Этот темный и загадочный пассаж, уже приводившийся выше в связи со взглядами Хаманна на язык, позволяет нам ближе всего подойти к самой сути его взглядов. Именно здесь Хаманн высказывает мысль о единстве мысли и предмета, которые он называет словом и миром, как это уже не раз и не два делали до него мистики и метафизики: о нерушимом единстве мысли и чувства, которые еще не успели превратиться в непосредственность и знание, не разделились на субъект и объект, постигающего и постигаемое, не обнаружили ту границу, которую нынешний человек постоянно пытается превзойти. Всякий человек, согласно Хаманну, кем бы он ни был, когда и где бы ни жил, может выбирать из двух альтернатив. Первая состоит в искренней попытке понять, то есть, собственно, осознать, какой была эта изначальная структура бытия, в силу своих способностей (хотя, будучи существами конечными, люди в принципе не могут постичь ее целиком), через непосредственный опыт переживания истории ли, природы или чтения Слова Божьего, то есть Библии, каковая представляет собой попытку этого единства выразить себя на языке, доступном смертному человеку; вторая альтернатива заключается в том, чтобы закрыться, защититься от реальности через конструирование систем, через веру в институты, основанные на вошедших в привычку условностях, через жизнь в согласии с диктатом здравого смысла. «Есть три вещи ‹…›, коих мне не дано понять, а может быть, и четыре:
Вне зависимости от собственной значимости этого насквозь иррационалистического спиритуалистского мировоззрения, его ценность для истории идей (и практик) состоит в том, что оно было чем-то вроде перчатки, брошенной в лицо наукам, как эмпирическим, так и априорным, с их претензией на способность дать ответ на главные человеческие вопросы. Хаманн, по большому счету, признает только индивида и его нравы и считает, что любые попытки что бы то ни было обобщать ведут к созданию безликих абстракций, которыми постепенно людей и подменяют, и начинают видеть в индивидах что-то вроде сырого материала для этих самых абстракций, вследствие чего теории, сформулированные на языке все тех же абстракций, никак не затрагивают внутреннюю суть индивидов, которую они как будто должны были бы описывать и объяснять, а правовые, нравственные и эстетические системы – в общем, любые попытки сформулировать принцип действия – либо игнорируют индивидов, на чьем непосредственном опыте они в конечном счете и основываются, либо пытаются втиснуть их в очередное прокрустово ложе из правил, которое со всей очевидностью их калечит, а может и уничтожить совсем.

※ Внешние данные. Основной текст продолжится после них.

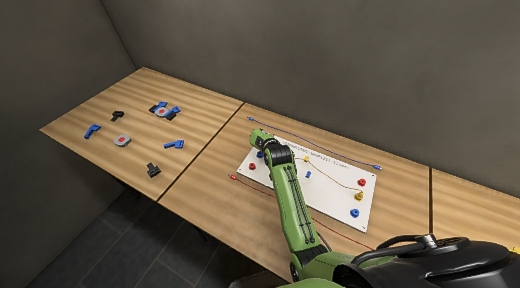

Если каждое слово, сказанное Хаманном в пылу очередной атаки на все абстракции на свете понимать буквально, то получится чистой воды бессмыслица. Без некоторой доли обобщения невозможны ни символы, ни слова, ни мысль как таковая. Всякий раз как мы что-то используем, чтобы означить с его помощью что-то еще – и оказываемся при этом на излюбленном для Хаманна спекулятивном поле, – с тем, что мы используем в качестве символа, производится операция обобщения в той или иной степени: оно изымается из естественной своей среды, какой бы та ни была, и начинает представлять что-то другое, с тем, чтобы выделить это другое на фоне прочих вещей, таких же, как оно или от него отличных, так что и символ, и то, что он символизирует, если они вообще рассчитаны на некое опознание с нашей стороны, могут оставаться таковыми только в результате обобщения. Наложить запрет на абстрагирование значит запретить мысль, самосознание, любые формы высказывания – свести опыт субъекта к ощущениям, медитации, грезам, будь то во сне или наяву, лишив его способности именовать пережитое. Хаманн со всей определенностью ничего похожего в виду не имел, но рассуждает он время от времени так, словно именно это он и хотел сказать; а его осуждение наук, привыкших возносить абстракцию превыше обыденной речи, превращается в отрицание их необходимой деятельности в их же собственных специализированных областях, в нападки на мысль как таковую, взятую в противопоставлении чувству и таинству художественного творения.